Returning to Chile in 2000, she went to Los Andes, where the sisters who had been in Santiago had moved. She worked in pastoral ministry in Santa Rosa Parish accompanying prayer groups, visiting the sick and in the formation of parish missionaries. In 2004, the bishop asked her to assume responsibility for the diocesan “Infancia Misionera” (Holy Childhood) program and to provide for the continual formation of the young monitors who worked with the children in the schools and parishes of the diocese.

“For me, three of the characteristics necessary for people who work in other cultures – as well as for people who work in their own culture – are prayerful confidence in the power of God who works in us, the respectful acceptance of people as they are and a good sense of humor,” said Sister Patricia, who recently returned to the United States and now lives in Douglas, Arizona.

Her ministry now has central focus on migrants and those seeking a better life in the United States. Along with several other sisters, S. Patricia helps run a migrant shelter and carpentry workshop in Aqua Prieta, Mexico.
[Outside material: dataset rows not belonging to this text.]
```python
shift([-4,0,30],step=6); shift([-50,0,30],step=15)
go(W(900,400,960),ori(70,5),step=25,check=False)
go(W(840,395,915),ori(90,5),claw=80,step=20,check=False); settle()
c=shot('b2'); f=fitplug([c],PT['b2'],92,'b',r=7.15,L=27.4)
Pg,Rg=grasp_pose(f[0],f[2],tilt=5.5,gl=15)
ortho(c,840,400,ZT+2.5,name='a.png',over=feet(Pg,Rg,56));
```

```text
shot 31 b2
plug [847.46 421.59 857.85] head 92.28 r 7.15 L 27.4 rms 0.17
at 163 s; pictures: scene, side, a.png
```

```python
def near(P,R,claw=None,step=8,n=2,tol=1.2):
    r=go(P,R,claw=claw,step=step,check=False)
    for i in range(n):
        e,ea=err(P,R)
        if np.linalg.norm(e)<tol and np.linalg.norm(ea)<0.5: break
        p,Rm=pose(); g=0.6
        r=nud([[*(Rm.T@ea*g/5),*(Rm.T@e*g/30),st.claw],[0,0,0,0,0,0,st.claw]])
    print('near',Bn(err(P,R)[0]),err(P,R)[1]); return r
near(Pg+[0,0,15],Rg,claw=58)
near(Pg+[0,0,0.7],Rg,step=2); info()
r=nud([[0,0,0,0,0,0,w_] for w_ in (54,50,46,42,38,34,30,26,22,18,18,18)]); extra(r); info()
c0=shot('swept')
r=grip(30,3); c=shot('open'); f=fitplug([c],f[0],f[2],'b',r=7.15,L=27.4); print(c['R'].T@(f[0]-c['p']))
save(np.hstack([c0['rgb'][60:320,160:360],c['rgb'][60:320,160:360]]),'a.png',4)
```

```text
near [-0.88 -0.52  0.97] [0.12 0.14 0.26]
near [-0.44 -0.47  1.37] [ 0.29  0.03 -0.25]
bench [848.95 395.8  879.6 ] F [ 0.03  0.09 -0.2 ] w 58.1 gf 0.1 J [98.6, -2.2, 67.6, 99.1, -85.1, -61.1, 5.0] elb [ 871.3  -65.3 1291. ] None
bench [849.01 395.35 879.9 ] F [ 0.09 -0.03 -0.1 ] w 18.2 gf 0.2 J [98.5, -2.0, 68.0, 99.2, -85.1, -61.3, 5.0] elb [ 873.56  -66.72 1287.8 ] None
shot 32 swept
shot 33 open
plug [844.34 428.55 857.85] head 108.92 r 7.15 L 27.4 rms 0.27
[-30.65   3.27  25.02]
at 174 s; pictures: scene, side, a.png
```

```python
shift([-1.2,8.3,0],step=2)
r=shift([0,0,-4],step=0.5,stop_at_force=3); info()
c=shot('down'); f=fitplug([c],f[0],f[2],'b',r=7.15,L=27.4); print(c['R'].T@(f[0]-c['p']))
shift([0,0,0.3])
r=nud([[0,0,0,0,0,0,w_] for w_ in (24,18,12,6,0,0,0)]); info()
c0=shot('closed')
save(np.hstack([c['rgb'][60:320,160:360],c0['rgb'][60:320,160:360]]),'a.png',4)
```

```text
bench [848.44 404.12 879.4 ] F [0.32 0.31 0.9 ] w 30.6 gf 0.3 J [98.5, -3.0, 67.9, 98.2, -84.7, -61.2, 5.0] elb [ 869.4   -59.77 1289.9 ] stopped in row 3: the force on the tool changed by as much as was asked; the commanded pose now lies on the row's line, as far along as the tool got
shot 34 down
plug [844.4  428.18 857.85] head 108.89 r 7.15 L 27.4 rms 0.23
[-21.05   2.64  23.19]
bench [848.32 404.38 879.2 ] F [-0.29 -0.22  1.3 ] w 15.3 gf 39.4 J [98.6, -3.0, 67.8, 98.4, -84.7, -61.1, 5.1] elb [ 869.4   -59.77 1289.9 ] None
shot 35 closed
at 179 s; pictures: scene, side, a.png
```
There she is able to provide support and teach life and job skills to people along the US/Mexico border.

“I believe that my greatest contribution to the people with whom and for whom I ministered was assuring them that they were loved by God and by me as they are, to try to see the good and the potential in each person, and to encourage them to use their God given gifts and talents for their own happiness and that of others.”